Democracy is about openly exercising one's rights in arguing
one's point, asserting the point to others and accepting one's
defeat if the point did not finally win. Logics play an extremely
important point here. It is a discipline that one gets by
learning about it and practicing it.

How do we implement democracy when the power of logics in most
Indonesians is simply not there -- they have not got the
instructions about logics, they have not been exposed to logical
discussion and arguments and that they have been culturally
conditioned not to be inquisitive and argumentative.

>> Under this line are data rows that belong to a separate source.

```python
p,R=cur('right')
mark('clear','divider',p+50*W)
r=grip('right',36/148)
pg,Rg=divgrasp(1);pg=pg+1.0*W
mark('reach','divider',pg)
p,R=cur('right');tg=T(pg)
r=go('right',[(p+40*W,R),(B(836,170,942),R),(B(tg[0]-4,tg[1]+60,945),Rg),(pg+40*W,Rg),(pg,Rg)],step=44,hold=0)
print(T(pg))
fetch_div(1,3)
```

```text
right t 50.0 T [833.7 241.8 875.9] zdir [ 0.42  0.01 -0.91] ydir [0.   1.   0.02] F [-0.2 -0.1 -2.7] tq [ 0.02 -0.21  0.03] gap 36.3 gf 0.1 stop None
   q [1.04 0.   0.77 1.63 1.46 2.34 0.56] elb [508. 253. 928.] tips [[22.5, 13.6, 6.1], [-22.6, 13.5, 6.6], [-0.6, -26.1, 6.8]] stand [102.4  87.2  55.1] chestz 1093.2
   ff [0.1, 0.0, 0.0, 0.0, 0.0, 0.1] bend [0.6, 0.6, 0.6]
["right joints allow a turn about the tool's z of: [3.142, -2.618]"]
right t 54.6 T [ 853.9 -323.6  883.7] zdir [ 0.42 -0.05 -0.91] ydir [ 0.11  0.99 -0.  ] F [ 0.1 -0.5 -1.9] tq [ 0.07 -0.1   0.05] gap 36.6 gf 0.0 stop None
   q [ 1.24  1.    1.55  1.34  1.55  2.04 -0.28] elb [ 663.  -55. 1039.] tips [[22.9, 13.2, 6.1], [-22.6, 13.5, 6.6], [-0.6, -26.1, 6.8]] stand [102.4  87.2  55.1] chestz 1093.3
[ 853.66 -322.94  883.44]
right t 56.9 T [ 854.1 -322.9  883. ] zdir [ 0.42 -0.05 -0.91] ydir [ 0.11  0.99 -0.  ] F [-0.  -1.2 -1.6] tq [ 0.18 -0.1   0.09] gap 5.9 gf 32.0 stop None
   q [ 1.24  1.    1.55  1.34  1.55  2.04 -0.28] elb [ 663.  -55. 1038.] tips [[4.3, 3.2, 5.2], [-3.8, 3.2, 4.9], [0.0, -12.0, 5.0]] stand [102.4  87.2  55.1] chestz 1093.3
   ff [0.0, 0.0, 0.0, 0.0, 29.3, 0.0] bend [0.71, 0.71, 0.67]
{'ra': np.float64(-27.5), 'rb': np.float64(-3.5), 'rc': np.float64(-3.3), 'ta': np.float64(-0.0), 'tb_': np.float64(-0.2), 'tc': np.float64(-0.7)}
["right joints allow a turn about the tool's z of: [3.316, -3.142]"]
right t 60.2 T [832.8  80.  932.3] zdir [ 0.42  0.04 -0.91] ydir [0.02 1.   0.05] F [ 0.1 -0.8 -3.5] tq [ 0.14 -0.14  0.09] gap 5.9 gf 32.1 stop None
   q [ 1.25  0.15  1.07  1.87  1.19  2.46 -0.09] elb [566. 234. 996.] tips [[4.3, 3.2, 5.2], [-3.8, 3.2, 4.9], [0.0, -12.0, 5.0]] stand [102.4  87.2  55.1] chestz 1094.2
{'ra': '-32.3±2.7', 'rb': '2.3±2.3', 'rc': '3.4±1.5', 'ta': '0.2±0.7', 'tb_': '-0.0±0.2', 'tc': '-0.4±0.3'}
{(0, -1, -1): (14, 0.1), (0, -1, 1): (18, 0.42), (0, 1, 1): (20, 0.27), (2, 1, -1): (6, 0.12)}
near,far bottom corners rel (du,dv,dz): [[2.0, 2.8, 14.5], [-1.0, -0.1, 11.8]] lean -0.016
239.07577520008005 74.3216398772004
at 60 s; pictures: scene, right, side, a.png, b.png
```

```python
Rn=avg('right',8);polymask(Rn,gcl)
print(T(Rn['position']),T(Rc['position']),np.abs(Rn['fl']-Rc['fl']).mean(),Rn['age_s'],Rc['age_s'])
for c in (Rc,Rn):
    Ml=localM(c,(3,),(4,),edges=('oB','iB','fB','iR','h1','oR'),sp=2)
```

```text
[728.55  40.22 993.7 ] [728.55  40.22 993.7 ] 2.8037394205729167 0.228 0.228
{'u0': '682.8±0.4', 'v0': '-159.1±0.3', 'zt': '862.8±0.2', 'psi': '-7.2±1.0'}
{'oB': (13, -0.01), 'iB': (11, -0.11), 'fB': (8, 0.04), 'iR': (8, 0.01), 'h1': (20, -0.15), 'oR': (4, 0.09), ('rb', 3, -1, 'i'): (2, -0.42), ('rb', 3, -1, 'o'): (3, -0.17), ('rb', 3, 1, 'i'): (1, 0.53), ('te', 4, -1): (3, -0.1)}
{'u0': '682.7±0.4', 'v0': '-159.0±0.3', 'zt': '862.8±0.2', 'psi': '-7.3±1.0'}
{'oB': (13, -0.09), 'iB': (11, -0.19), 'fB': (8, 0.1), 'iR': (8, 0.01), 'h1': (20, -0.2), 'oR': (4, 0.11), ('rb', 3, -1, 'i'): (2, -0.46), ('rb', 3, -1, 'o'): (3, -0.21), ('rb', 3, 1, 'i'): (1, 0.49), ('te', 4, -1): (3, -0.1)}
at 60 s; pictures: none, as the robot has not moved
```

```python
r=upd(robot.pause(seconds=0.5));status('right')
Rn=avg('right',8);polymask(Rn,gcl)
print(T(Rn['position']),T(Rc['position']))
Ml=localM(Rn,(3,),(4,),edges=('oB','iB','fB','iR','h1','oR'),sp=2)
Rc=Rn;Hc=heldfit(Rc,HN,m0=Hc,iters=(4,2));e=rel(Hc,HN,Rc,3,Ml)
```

They were simply not taught to be so in schools or that they
were not educated to the level that would ordinarily begin
analytical and logical training. World Bank figures showed that
70 percent of the Indonesian workforce only has primary school
education. Various regional and international surveys have also
showed that the level of education in Indonesia leaves a lot to
be desired.

Even our physics teachers have problems passing the tests at
the higher secondary school level, while physics is one of the
foundation for modern technology and society. Our locally
graduated engineers are below par compared to those from
neighboring Southeast Asian countries.

Their curricula are considered unnecessarily irrelevant and
the learning method anachronistic. While primary school pupils in
New Zealand or Australia are let loose on a individual self-
directed learning process about particular topics on which they
were to write an essay on, Indonesian university students are
still being hand-held by their lecturers and are still learning
almost by rote.

Masters and PhD supervisors in overseas universities are
reportedly refusing to supervise research students from
Indonesia, because they are so dependent on their supervisors,
while research degrees are meant to be training for independent
research.

Exacerbated by the big number of school-age children not at
school for one reason or another, plus the questionable quality
of the teaching and learning, facilities and teachers at schools
and universities around the country, little if any foundation for
logics and thus democracy is laid. So can we claim that we are a
democracy or even, that we are going through the process?

Various developments over the last four years, from the
destruction of company properties by people claiming to be their
rightful owners and newly freed from claimed oppression, to the
incessant and senseless killings based on ethnicity and religious
differences, spell misunderstanding and ignorance about
democracy. Good education is pivotal in changing all these and
good education is the most basic requirement for a democratic
society. Democracy without education has nowhere to go.